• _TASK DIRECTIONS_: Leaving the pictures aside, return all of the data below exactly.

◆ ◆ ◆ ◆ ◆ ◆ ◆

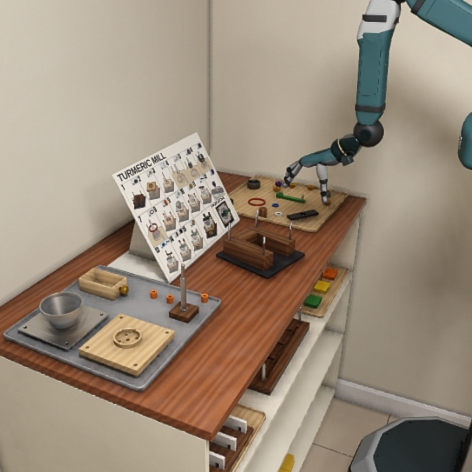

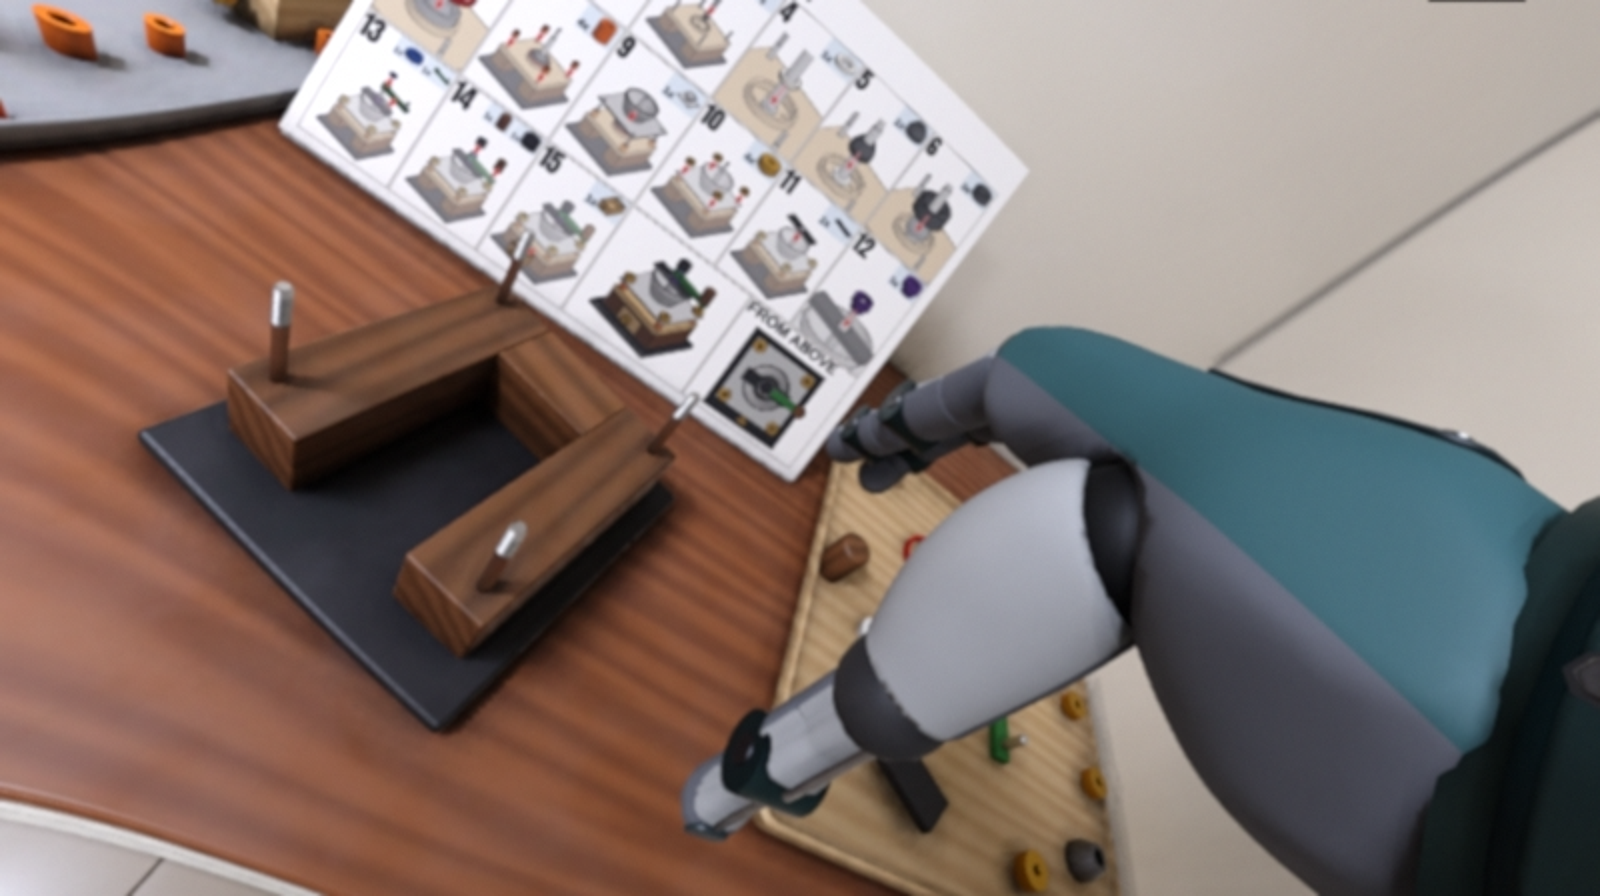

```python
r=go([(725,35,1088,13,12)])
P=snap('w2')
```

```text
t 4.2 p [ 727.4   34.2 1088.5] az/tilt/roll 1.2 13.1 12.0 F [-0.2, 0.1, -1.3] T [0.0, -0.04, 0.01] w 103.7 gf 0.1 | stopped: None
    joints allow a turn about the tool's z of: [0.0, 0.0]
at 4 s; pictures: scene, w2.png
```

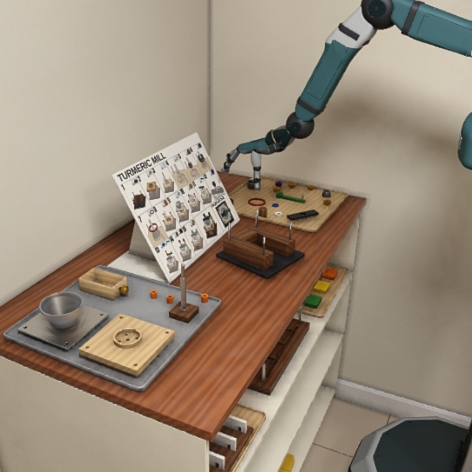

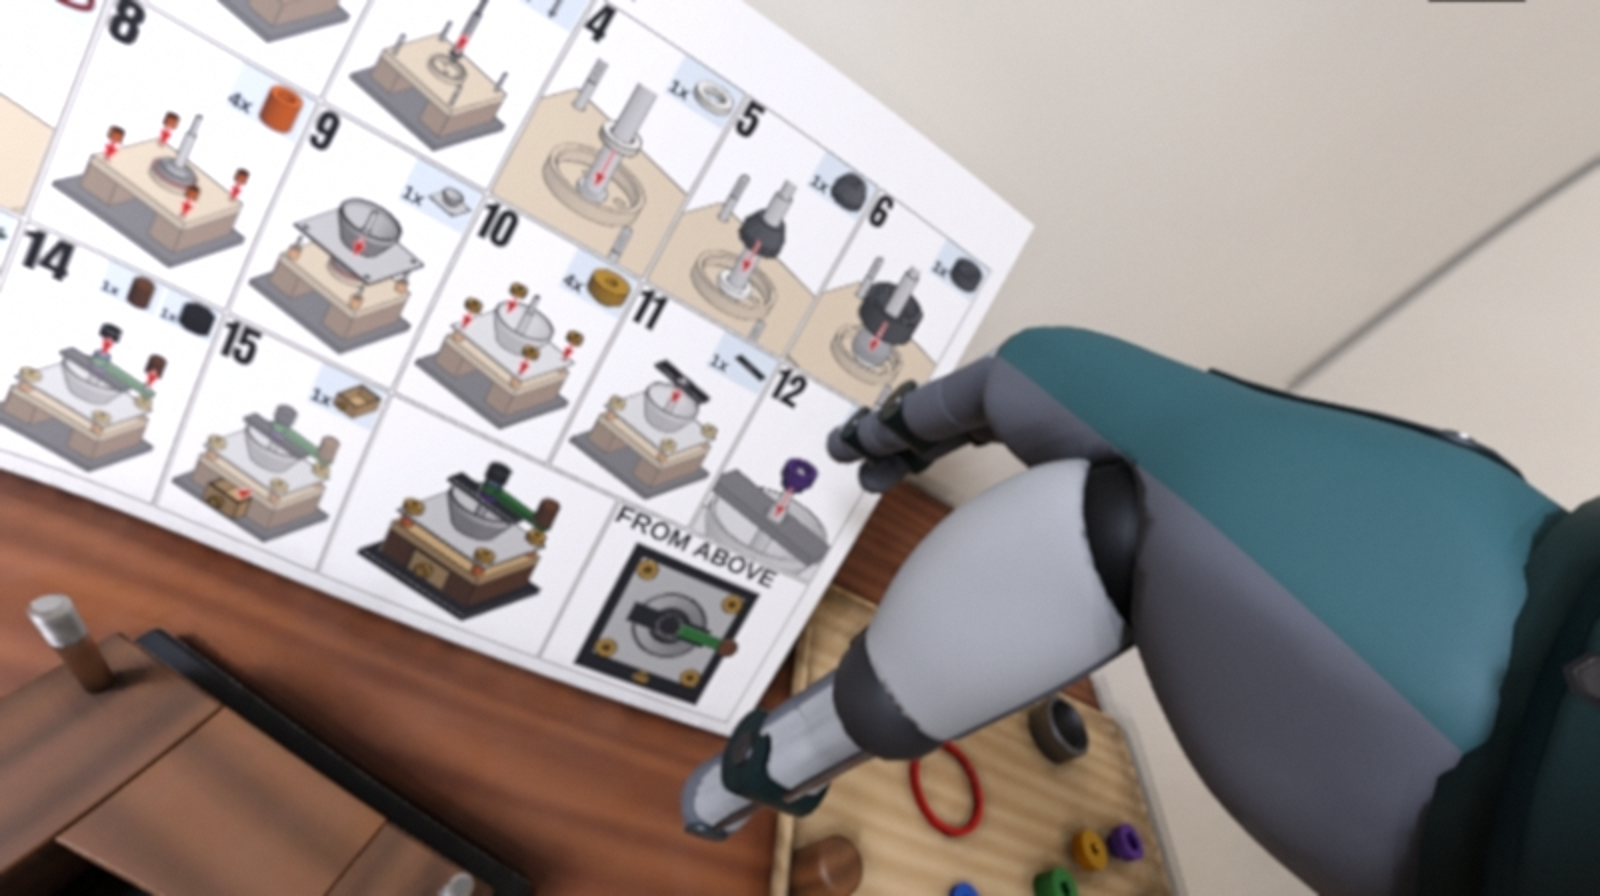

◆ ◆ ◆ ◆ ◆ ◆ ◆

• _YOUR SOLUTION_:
```python
r=go([(725,35,1088,13,12)])
P=snap('w2')
```

```text
t 4.2 p [ 727.4   34.2 1088.5] az/tilt/roll 1.2 13.1 12.0 F [-0.2, 0.1, -1.3] T [0.0, -0.04, 0.01] w 103.7 gf 0.1 | stopped: None
    joints allow a turn about the tool's z of: [0.0, 0.0]
at 4 s; pictures: scene, w2.png
```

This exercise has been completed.